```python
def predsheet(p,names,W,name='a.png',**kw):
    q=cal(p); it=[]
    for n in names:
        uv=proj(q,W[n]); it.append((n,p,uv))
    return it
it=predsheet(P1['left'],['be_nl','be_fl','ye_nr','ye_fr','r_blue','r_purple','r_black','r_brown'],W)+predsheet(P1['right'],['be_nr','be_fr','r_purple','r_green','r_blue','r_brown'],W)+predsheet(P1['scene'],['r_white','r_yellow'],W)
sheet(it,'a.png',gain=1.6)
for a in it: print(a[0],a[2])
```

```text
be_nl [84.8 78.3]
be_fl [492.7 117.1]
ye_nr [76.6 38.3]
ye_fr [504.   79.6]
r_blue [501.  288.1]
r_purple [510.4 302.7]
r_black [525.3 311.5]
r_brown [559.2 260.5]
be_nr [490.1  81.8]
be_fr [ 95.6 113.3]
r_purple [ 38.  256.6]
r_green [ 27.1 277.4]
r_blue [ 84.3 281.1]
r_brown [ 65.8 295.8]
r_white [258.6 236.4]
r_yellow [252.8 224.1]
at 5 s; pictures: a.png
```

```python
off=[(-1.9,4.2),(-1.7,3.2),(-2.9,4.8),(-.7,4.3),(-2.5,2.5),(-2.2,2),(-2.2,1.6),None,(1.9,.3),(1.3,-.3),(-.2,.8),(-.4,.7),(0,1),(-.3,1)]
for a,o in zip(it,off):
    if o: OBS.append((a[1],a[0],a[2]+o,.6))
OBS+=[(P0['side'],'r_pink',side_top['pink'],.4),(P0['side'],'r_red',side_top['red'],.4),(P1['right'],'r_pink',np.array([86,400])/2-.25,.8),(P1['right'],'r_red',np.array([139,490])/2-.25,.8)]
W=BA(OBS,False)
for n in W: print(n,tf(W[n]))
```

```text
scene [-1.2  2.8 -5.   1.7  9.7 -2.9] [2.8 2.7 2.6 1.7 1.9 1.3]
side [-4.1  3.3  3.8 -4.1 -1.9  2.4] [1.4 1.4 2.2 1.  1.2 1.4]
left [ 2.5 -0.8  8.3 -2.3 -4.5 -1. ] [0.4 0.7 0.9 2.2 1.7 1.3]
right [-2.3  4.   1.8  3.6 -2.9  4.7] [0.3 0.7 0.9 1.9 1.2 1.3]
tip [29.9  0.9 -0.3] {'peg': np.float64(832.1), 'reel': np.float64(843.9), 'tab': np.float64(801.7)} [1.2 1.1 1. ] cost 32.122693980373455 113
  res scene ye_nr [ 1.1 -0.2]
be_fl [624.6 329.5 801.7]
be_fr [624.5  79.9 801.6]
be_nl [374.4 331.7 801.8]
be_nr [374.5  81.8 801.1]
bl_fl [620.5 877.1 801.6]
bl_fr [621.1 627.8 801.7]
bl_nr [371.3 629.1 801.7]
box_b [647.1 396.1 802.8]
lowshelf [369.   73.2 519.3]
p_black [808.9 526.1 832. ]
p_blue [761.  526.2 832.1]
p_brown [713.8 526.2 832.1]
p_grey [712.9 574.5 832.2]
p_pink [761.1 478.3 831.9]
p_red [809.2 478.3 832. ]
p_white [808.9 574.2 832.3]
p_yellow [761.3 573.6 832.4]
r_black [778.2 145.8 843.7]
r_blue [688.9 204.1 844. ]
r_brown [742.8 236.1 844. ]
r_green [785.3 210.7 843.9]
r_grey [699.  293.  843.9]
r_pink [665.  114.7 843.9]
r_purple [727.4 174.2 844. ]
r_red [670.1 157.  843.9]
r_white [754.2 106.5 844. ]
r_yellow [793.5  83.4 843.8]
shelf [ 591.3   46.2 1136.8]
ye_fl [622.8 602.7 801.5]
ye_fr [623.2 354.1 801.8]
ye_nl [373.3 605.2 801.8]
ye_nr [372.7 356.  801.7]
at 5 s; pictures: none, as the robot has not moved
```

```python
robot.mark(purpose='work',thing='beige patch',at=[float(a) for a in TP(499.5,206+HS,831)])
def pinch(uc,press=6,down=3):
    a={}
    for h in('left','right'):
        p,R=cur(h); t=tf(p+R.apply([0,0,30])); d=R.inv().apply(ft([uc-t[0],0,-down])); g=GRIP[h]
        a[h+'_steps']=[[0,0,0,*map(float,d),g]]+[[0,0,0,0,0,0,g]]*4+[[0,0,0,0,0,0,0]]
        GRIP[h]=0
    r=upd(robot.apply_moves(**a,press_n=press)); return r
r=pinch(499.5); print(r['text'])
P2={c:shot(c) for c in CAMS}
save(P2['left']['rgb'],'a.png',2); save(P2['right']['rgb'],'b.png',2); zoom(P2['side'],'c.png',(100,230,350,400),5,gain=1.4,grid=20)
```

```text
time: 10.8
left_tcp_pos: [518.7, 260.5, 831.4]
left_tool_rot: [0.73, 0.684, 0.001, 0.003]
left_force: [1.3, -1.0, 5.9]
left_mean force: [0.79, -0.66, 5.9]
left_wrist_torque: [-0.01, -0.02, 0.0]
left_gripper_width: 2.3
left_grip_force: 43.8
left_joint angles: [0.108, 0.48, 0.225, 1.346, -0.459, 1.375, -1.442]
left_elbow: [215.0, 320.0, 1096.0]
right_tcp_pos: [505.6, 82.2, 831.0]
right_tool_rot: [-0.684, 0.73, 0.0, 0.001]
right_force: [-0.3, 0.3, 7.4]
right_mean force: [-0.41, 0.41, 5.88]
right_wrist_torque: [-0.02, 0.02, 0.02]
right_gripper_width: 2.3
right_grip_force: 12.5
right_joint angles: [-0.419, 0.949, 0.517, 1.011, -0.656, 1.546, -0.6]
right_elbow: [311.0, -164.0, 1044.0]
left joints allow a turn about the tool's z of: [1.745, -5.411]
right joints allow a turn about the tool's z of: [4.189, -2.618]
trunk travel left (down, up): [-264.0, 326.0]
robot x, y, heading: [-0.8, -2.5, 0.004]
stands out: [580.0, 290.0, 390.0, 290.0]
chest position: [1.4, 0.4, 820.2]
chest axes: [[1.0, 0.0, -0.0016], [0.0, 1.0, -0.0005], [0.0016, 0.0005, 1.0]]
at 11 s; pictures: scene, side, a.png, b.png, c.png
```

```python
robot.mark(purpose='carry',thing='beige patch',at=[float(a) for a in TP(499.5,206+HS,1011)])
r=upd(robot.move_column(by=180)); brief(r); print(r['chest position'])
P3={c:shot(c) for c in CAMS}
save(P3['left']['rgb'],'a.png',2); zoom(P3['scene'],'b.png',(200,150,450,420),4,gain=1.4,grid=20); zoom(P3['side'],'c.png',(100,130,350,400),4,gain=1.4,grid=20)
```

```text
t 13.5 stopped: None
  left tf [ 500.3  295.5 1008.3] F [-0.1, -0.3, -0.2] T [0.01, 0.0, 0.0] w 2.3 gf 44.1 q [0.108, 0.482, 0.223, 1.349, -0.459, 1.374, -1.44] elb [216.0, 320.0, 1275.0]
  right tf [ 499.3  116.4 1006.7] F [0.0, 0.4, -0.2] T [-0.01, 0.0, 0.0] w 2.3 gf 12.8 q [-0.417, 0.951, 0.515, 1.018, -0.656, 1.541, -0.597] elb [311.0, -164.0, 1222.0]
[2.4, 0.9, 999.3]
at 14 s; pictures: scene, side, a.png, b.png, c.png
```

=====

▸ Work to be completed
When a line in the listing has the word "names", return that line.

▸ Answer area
def predsheet(p,names,W,name='a.png',**kw):
    for n in names:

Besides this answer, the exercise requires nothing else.